You'd think by now that some type of instant messaging would have 100% adoption.  Recently the Atlantic published a long article on the growing adoption of social media by the oldest adults, noting an upcoming study about Internet use from the University of Alabama which found a "30 percent decrease in depressive symptoms among older adults who used it regularly."  The Atlantic's article was particularly focused on the use of social media (like Facebook) for older adults who are unable to get out and about regularly. The article was particularly excited about the rapid growth in online use among the 74-plus population up to 30% as detailed in Pew Research's Generations 2010. Unfortunately, in more recent Pew Research studies (August 2011) -- only 42% of the 65+ population, according to Pew, go online at all.

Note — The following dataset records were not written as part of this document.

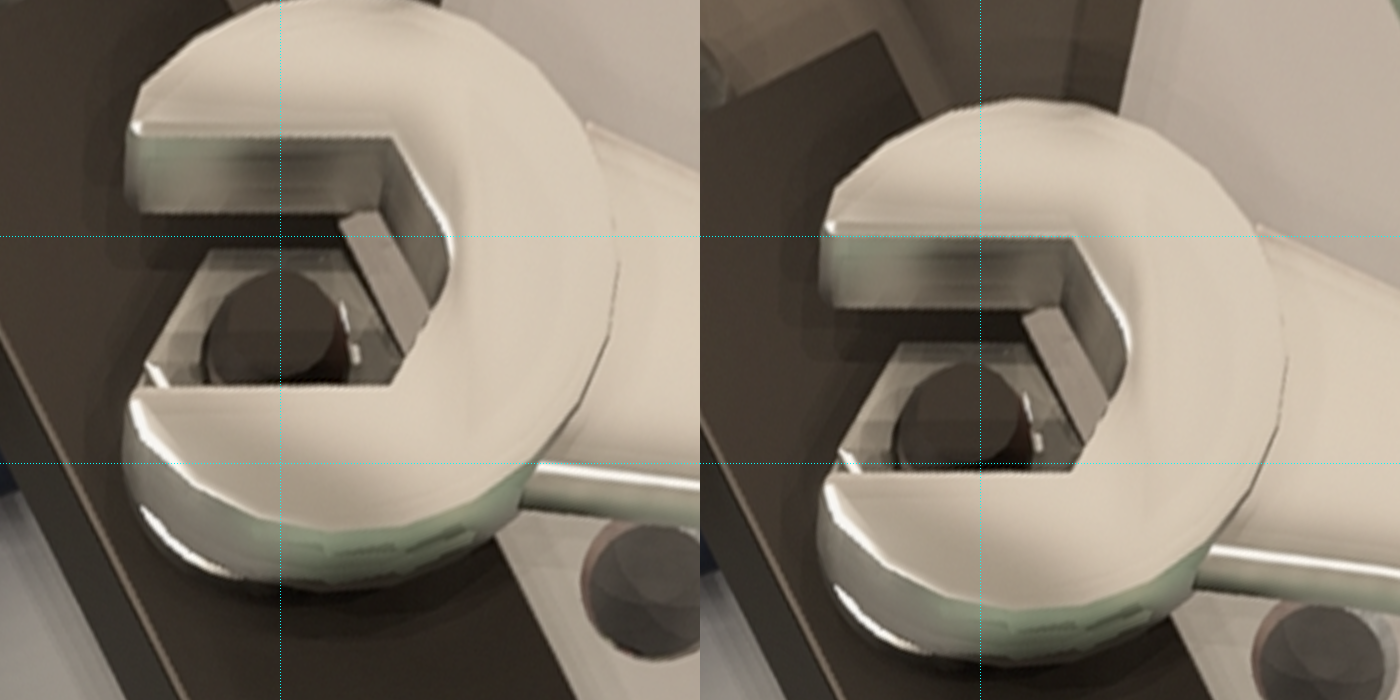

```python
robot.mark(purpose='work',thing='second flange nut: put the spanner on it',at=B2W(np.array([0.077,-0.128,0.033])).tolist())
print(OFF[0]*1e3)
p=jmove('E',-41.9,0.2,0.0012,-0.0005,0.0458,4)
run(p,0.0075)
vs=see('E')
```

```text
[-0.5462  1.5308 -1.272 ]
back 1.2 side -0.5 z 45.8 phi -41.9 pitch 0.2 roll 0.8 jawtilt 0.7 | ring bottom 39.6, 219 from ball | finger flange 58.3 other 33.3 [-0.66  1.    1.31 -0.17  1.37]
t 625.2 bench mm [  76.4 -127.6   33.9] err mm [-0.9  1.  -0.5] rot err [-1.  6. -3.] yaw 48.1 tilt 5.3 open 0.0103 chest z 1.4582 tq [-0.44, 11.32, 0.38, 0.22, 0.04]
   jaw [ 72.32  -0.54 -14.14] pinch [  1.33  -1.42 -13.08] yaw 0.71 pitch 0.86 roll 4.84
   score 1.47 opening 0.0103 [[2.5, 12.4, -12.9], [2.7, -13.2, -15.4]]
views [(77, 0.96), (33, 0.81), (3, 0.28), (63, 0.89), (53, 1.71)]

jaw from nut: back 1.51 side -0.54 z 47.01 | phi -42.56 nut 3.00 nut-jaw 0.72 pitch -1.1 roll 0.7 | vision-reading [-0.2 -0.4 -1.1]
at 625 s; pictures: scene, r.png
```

And of those who do, only 33% are social networking users.

What if dementia is not destiny for the oldest old?

Something different -- a positive study of aging and cognitive decline.  Last week in the midst of worse and most worse economic news, USA Today published the results of a decade-long study through Duke, Harvard and others that tracked 1049 older adults age aged 56-102 who at the beginning of the study showed no signs of dementia.  At the end of the study, two-thirds of the participants showed at most only “slow cognitive decline,” not the level of decline typically associated with requiring assistance or medical care. Why is this interesting? Remember the often-quoted statistic that nearly 50% of seniors aged 85+ suffer from Alzheimer’s? This study undermines that estimate and therefore the domino effect of the assumptions that are derived from it.